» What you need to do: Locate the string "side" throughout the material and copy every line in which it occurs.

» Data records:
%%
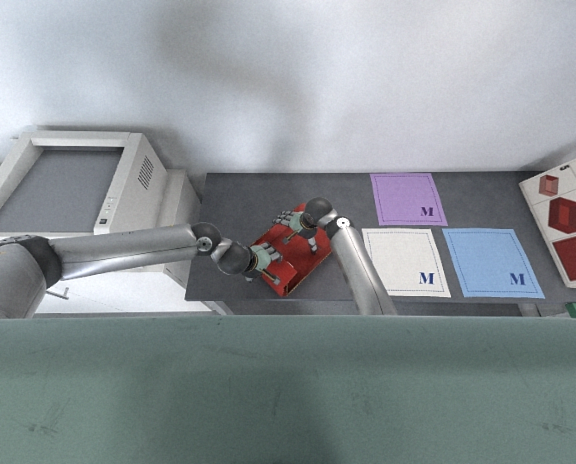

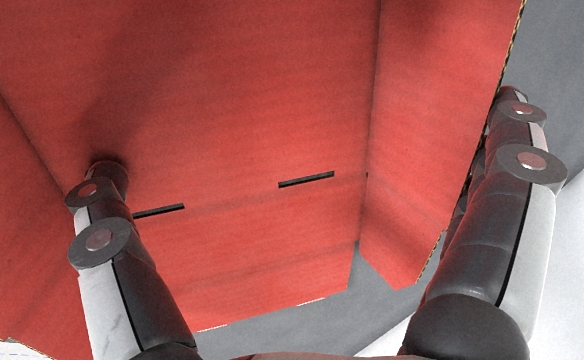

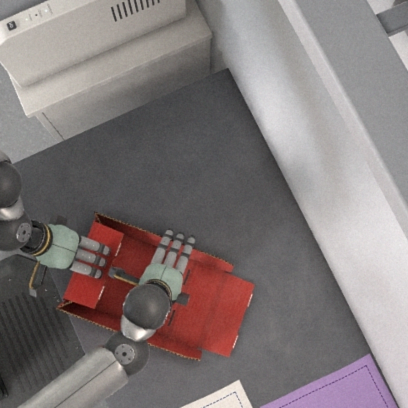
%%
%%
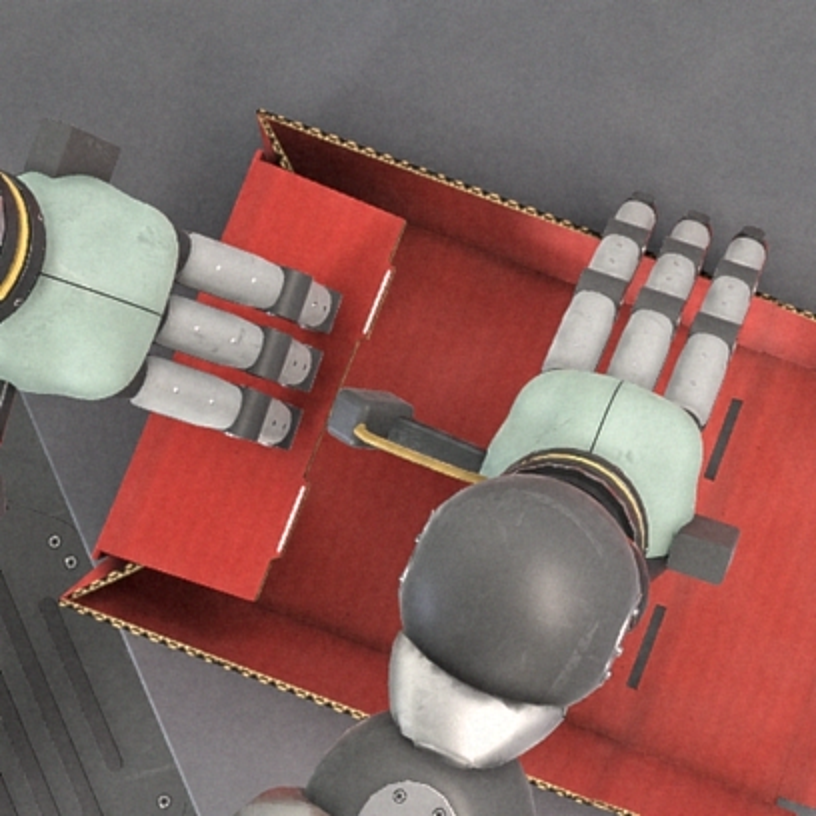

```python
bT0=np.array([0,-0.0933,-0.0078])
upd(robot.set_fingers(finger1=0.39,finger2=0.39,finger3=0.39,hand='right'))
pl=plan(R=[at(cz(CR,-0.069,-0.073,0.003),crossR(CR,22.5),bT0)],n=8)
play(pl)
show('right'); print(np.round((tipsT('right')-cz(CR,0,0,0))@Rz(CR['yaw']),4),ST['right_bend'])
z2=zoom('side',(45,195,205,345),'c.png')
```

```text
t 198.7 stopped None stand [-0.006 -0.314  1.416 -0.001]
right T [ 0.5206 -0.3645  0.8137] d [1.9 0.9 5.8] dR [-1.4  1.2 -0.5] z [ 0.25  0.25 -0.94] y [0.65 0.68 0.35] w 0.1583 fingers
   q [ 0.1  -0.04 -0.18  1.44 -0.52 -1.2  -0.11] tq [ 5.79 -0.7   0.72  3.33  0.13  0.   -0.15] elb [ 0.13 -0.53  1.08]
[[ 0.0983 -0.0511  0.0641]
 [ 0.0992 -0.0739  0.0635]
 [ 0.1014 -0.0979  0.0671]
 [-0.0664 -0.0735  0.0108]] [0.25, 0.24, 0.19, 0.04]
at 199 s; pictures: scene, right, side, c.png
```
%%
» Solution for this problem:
z2=zoom('side',(45,195,205,345),'c.png')
at 199 s; pictures: scene, right, side, c.png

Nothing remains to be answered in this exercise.